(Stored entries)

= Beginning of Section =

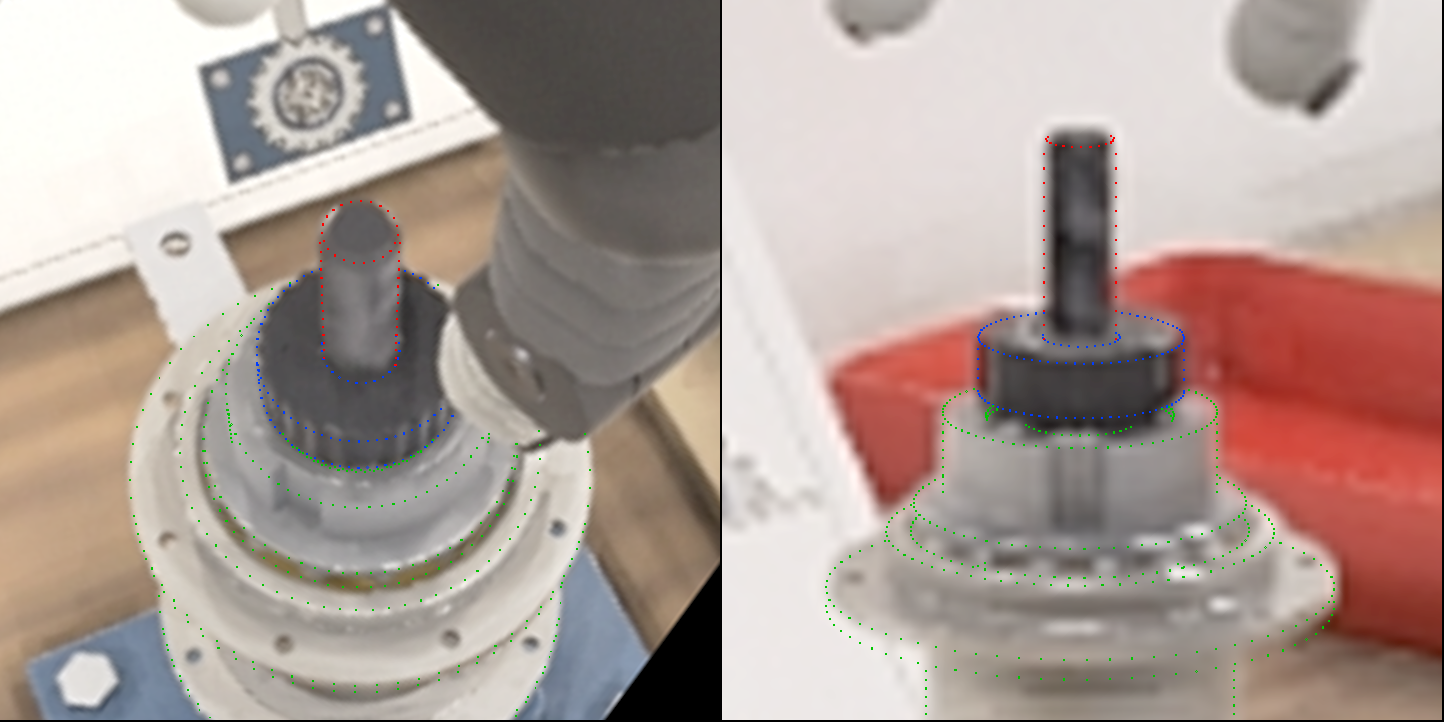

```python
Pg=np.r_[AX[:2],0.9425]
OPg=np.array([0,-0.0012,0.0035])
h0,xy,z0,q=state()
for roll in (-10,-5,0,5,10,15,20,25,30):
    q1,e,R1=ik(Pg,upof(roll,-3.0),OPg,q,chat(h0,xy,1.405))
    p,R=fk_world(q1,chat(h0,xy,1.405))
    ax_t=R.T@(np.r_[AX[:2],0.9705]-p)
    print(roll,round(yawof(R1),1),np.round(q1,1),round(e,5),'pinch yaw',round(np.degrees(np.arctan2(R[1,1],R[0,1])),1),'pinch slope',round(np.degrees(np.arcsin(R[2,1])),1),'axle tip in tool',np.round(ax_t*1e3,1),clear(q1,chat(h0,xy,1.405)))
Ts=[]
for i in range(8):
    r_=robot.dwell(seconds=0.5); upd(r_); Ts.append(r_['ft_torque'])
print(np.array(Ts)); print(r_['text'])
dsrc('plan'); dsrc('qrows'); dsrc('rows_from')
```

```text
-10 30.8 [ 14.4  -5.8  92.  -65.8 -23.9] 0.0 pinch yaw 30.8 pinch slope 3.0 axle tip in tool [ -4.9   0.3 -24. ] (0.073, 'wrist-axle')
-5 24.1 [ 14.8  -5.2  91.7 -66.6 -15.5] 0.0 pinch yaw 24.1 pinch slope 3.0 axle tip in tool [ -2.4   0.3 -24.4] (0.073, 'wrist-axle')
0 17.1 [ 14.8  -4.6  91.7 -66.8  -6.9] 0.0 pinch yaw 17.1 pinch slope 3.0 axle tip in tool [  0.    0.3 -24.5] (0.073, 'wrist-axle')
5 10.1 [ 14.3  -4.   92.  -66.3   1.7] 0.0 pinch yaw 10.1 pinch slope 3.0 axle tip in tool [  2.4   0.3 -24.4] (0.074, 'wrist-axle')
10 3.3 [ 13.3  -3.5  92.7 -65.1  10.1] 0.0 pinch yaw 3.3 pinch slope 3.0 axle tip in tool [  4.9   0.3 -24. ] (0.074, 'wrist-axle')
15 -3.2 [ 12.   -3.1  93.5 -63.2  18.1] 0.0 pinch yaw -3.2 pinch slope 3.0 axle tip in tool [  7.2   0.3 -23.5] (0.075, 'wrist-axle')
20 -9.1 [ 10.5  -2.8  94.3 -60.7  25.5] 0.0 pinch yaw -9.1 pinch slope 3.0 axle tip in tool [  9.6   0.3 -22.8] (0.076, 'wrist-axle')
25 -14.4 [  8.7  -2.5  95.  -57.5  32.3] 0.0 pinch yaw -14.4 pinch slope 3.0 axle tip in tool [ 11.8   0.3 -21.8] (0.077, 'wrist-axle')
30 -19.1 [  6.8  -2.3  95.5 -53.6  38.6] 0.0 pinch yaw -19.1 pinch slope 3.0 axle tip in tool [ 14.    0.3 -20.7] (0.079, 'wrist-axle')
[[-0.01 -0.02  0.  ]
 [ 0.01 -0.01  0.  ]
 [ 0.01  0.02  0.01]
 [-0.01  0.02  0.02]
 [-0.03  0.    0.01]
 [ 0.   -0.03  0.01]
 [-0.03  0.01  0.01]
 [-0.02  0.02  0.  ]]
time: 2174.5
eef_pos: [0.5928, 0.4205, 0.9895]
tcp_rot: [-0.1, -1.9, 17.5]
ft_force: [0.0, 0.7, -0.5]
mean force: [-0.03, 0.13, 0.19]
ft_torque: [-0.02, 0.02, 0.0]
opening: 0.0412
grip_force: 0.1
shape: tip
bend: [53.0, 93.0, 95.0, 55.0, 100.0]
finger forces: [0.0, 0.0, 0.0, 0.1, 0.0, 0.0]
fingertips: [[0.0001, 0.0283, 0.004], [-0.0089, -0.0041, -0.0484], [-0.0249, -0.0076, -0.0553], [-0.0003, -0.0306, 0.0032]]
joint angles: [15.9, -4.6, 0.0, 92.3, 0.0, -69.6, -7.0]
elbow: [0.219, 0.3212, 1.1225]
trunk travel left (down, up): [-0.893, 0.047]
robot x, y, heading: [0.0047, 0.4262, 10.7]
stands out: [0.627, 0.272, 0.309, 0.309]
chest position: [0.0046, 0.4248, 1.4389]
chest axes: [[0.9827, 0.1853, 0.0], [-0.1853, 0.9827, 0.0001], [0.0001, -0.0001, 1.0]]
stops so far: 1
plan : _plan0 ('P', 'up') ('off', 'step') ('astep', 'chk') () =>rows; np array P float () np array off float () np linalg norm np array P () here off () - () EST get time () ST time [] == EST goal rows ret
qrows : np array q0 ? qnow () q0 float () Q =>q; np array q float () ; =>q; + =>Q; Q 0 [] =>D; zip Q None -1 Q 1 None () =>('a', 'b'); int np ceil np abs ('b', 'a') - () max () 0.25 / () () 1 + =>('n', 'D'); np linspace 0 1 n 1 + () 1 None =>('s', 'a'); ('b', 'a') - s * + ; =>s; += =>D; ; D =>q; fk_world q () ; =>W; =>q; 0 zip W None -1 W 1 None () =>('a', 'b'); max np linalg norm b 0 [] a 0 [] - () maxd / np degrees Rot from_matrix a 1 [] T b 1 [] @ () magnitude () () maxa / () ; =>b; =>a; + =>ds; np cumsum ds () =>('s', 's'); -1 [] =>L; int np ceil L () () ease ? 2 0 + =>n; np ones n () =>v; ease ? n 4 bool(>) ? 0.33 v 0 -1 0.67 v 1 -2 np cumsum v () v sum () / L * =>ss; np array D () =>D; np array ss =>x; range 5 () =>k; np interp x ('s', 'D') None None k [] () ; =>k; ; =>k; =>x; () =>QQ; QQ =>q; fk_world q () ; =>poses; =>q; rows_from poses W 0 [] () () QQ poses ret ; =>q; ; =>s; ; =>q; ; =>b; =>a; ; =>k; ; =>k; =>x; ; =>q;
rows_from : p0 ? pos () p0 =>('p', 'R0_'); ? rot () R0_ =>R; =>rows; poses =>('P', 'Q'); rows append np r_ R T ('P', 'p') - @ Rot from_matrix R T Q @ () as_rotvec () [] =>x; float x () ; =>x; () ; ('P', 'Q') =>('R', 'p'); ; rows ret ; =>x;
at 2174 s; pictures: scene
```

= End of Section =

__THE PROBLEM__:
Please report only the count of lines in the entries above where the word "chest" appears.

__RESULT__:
2